Is an SBA 7(a) loan realistic for buying a dog training and boarding business?

Yes — dog training and boarding businesses are SBA-eligible and lenders with pet industry experience routinely finance these acquisitions. The key requirements are 3 years of tax returns showing stable SDE of at least $200,000–$400,000, a facility with a long-term lease or real estate ownership, and a buyer with relevant management or industry experience. Commingled financials, undocumented cash transactions, or month-to-month leases are the most common reasons SBA deals fall apart in this industry — address those before going to market.

How do I protect myself if the seller is the main trainer and clients are loyal to them personally?

Three mechanisms work together: first, a 9–12 month seller transition agreement requiring the seller to actively introduce you to clients and co-deliver training sessions; second, an earnout tied to training program revenue retention over 12–18 months post-closing; and third, an immediate investment in staff certifications so that at least one or two employees can independently hold client relationships by the time the seller exits. No structure eliminates founder-dependency risk entirely, but layering these tools significantly reduces your exposure.

What's a fair earnout structure for a dog boarding business?

Most earnouts in dog boarding acquisitions are structured as 10–20% of total purchase price, measured over 12–24 months, and tied to either total revenue or boarding booking capacity utilization against a trailing 12-month baseline. Quarterly measurement periods with 60-day payment terms after each quarter work well.
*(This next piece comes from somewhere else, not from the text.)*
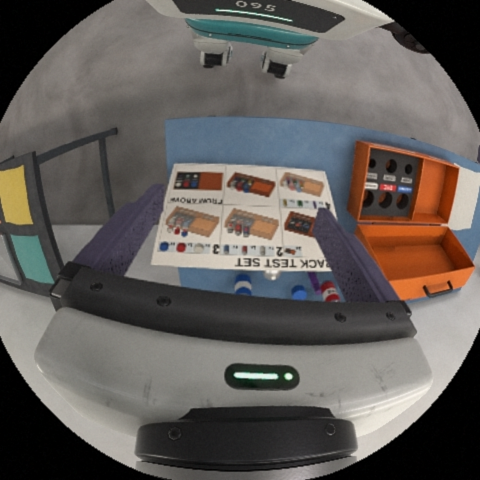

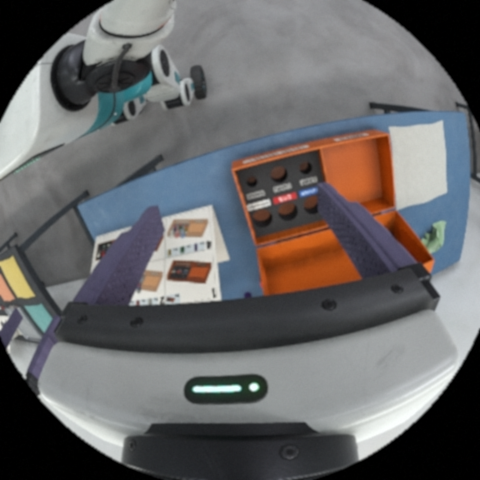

Avoid annual-only measurement — it delays feedback too long and creates disputes. Always define what counts as a qualifying booking, how cancellations are treated, and what happens if the buyer changes pricing or capacity during the earnout period.

Should I buy the assets or the legal entity when acquiring a pet care business?

In most cases, asset purchase is strongly preferred for dog training and boarding acquisitions. These businesses carry meaningful liability exposure — animal bites, deaths on premises, allergic reactions, staff injuries — and the entity may have unresolved claims, code violations, or licensing issues you cannot see during normal due diligence. An asset purchase lets you acquire the brand, client relationships, equipment, and lease rights while leaving legacy liabilities with the seller. The trade-off is a more complex closing process and potential tax friction for the seller, which you may need to address through purchase price adjustments.

How long should a seller stay involved after closing?

For most dog training and boarding businesses where the seller plays an active operational role, a 6–12 month transition period is standard. The first 90 days are the most critical — this is when you need the seller introducing you to top clients, meeting with key staff, and handling any facility or licensing issues that surface post-closing. After month three, the seller's role should taper to part-time advisory. Deals where sellers stay longer than 12 months often create confusion about authority and slow the new owner's ability to build their own relationships with staff and clients.

What happens to the seller note if the business underperforms after I acquire it?

A seller note is a real debt obligation — underperformance does not automatically reduce or eliminate what you owe. However, you can negotiate protections during deal structuring: a 12-month payment standby period aligned with SBA requirements, a revenue-based payment adjustment clause if trailing revenue drops more than 20% in the first year, or a right of offset if undisclosed liabilities surface post-closing. Always have an M&A attorney draft explicit default, cure, and offset provisions in the seller note rather than relying on a generic promissory note template.